Since that Fall–however it occurs for each of us personally–sex becomes fraught with anxiety, fear, and defensiveness. It takes real psychological growth for us to re-enter the paradise described in the Song.
But that is part of the sublime beauty of the Song. It ushers us into the vision of wholesome sexuality, what our sexuality can become when we have outgrown all those fears and anxiety that mar our normal experience. The Song becomes the gold standard by which we can measure how our own sexuality falls short of what God longs for us.

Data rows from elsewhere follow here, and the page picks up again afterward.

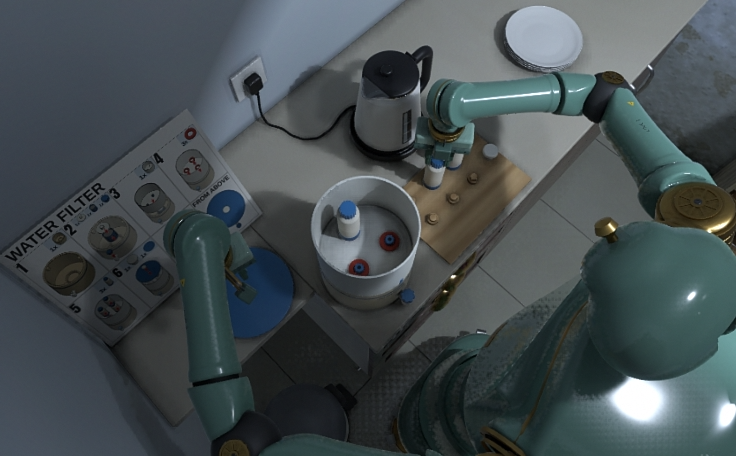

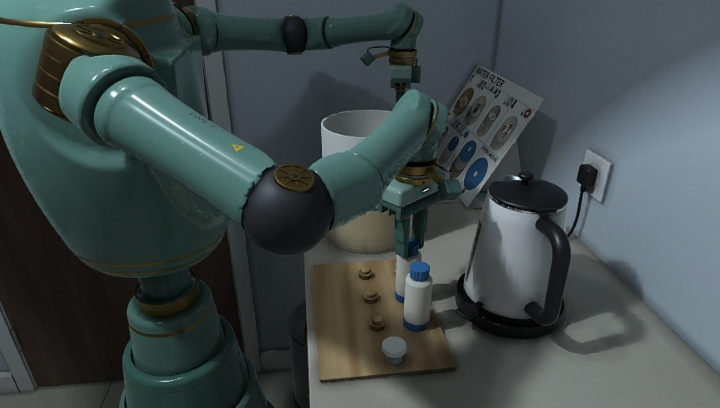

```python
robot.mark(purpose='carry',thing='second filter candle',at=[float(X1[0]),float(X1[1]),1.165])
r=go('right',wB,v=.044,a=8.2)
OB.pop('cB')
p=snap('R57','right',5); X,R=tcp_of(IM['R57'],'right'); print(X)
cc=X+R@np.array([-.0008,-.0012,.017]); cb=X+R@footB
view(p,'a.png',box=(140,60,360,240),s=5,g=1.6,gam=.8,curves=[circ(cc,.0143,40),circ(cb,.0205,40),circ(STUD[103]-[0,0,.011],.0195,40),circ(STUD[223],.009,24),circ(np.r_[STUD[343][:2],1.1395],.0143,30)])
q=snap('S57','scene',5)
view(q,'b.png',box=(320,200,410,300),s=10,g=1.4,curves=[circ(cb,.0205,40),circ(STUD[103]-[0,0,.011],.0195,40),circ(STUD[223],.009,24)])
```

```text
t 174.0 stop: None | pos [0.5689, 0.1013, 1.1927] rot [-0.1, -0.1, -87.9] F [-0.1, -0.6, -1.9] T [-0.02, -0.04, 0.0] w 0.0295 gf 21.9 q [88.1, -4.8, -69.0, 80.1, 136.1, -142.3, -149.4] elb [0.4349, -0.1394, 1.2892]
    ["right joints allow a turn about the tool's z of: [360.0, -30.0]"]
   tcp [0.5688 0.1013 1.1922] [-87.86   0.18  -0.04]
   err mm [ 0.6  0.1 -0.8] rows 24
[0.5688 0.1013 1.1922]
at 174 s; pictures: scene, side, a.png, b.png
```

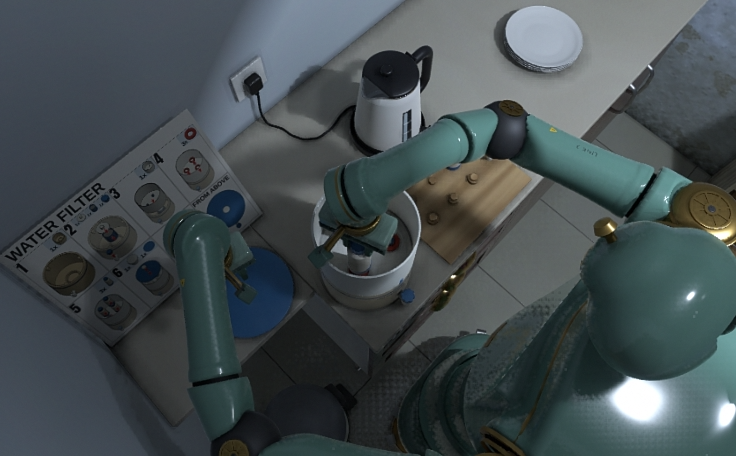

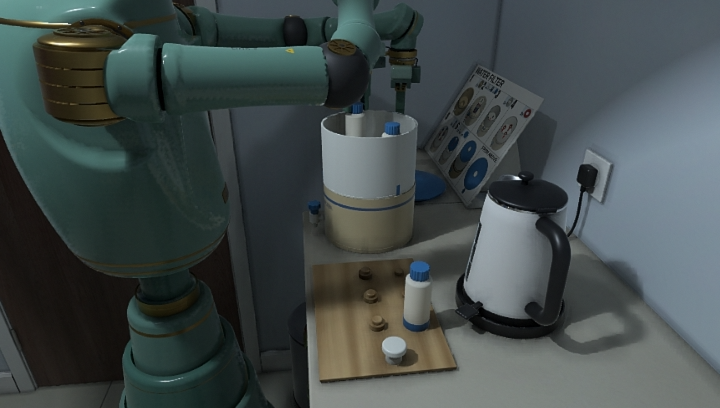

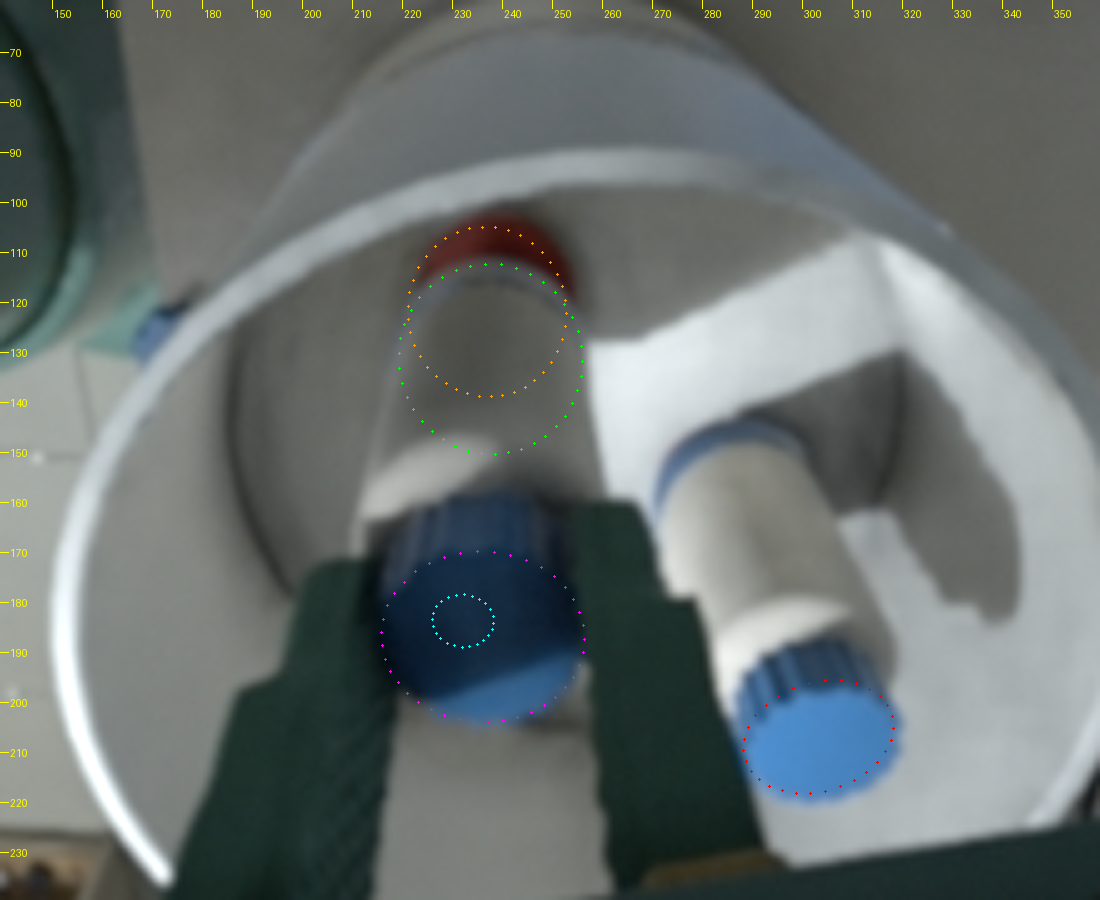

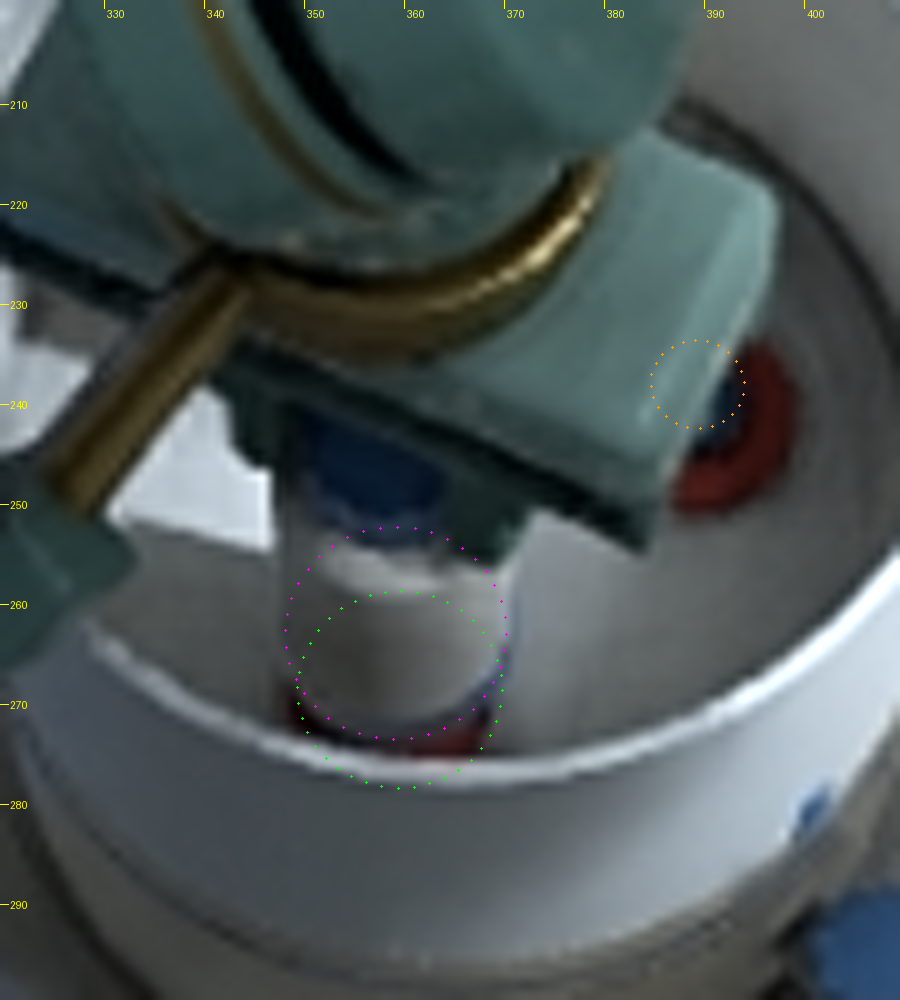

For this reason, we can be thankful for the unconscious intuition (if it was really unconscious) that this book of magnificent poetry belongs in the Bible. It contains a message our sex-obsessed culture needs to hear. Could this in fact be an example of the inspiration of the Holy Spirit that we Christians confess lies behind the Bible as Scripture?
Note: The image is a reproduction of “The Kiss,” by the Austrian painter Gustav Klimt, 1907.